I absolutely agree with what you have written here.
I posted something similar last month as part of a pension fund hell post. I plotted nonfarm payrolls as a percent of population.
http://illusionofprosperity.blogspot.com/2010/09/pension-fund-hell.html
“The chart above shows total nonfarm payrolls divided by the population. Note the growth from 1960 to 2000. Those days are over. Welcome to pension fund hell.”
As dire as your analysis is, there is one more thing to ponder that is equally dire.
In my opinion, more mouths to feed per worker could lead to fewer households. Very few would be expecting that. Here’s what I posted back in January.
http://illusionofprosperity.blogspot.com/2010/01/long-term-household-formation-trends.html
“There’s a risk that the long-term trend is forming a bottom. There’s an additional risk that it won’t just bottom, but that it will actually begin to reverse. The stock market’s been stagnant for a decade. Unemployment is now extremely high.
The population will most likely continue to grow, but if more and more people live together in the same household (“for economic reasons” as seen above) then that’s just one more headwind for the housing market.”
Here’s another thing to think about.
http://www.electwomen.com/?p=3123
“For the first time in recorded history, women outnumber men on the nations payrolls.”
It is my belief that our economy grew faster than it normally would because women entered the workforce (and therefore the workforce was able to grow faster than the population overall). That long-term trend has reached its natural conclusion. There’s little to no more growth left to extract from it.
Glad to see “great minds thinking alike”, as the saying goes. I entirely agree about the risk of reduced household formation and larger household sizes.
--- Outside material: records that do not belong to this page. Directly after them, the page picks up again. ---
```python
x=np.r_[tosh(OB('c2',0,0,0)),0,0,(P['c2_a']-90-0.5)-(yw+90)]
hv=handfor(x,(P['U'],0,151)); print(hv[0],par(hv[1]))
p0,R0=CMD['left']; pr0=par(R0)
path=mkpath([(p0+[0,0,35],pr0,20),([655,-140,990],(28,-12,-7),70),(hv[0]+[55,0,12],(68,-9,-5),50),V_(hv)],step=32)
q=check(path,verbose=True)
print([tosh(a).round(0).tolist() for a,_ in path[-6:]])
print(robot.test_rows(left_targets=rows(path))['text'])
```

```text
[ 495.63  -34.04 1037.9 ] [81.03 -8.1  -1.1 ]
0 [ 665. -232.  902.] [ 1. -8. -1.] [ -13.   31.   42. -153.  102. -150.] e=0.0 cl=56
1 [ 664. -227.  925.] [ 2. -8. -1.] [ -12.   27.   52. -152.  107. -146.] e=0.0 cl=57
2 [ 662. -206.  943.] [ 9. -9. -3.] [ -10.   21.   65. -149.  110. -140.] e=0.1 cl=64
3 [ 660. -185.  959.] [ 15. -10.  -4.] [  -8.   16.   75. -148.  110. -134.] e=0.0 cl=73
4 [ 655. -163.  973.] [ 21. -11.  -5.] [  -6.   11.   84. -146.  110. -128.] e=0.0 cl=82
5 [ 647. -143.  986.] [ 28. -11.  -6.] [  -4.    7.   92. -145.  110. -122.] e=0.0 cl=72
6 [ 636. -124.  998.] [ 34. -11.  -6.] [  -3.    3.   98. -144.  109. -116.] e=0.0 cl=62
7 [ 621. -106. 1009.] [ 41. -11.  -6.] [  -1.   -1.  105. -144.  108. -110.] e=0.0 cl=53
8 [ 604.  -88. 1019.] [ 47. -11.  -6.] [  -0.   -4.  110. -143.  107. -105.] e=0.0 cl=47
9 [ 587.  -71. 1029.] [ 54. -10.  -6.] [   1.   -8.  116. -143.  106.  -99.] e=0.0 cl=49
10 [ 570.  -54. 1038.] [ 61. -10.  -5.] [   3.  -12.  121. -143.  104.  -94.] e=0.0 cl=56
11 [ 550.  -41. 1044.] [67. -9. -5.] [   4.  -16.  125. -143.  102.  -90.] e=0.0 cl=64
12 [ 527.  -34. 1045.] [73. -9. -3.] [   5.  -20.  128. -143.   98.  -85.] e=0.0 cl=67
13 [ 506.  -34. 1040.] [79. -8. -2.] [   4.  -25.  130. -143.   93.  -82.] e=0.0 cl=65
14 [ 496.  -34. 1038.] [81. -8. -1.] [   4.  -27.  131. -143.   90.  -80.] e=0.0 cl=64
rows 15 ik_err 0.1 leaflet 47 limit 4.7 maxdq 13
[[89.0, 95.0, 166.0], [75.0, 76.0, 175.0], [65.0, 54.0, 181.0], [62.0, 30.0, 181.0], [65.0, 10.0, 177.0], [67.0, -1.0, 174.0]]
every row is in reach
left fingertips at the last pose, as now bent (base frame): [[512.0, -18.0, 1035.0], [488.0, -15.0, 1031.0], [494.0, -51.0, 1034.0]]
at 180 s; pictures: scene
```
If there are more mouths to feed per worker, more people are economically dependent on individual workers, and at the micro level it’s far more cost-effective for dependents to live in one household, than in multiple places. Along those lines, I wonder if the Japanese experience might provide some valuable data.
If-when the Federal Government is forced to bring outlays in-line with revenues, Social Security and Medicare are necessarily going to be squeezed (in real terms at least), and the elders will face economic pressures to merge households in order to cut costs and preserve living standards. Alternatively, workers will face higher tax rates, and again face pressures to cut living expenses.
I’ve also noticed your point that the trend of women entering the workforce has reached its endpoint … unless we stop having children altogether, there’s no more workforce growth from that source. If-when the economy recovers, the choices for workforce growth apparently boil down to older workers, younger workers, or immigrant workers. (Or, if grandma and grandpa move in with their kids, the kids might work longer hours in exchange for grandma and grandpa doing the household chores and helping with the kids?) Right now the data are showing that the older workers are eating the younger workers’ lunch, in terms of unemployment rates.
I also should have linked to my earlier post on this subject:
http://blog.i4sg.com/2010/01/09/labor-force-participation-rate-decline-expected-and-bad-news/
Back in January I pointed out that the workforce demographics would necessarily lead to both harsher recessions and weaker recoveries – and that policymakers should have anticipated this years ago! If we as a nation didn’t have our collective head in the sand (or a worse place!), we could have spent the last decade having a decent, public discussion of what to do about it, working up reasonable policy options, and figuring out politically tolerable solutions. Instead we get crisis after crisis and “hoocoodanode” reaction from policymakers. Shame on us!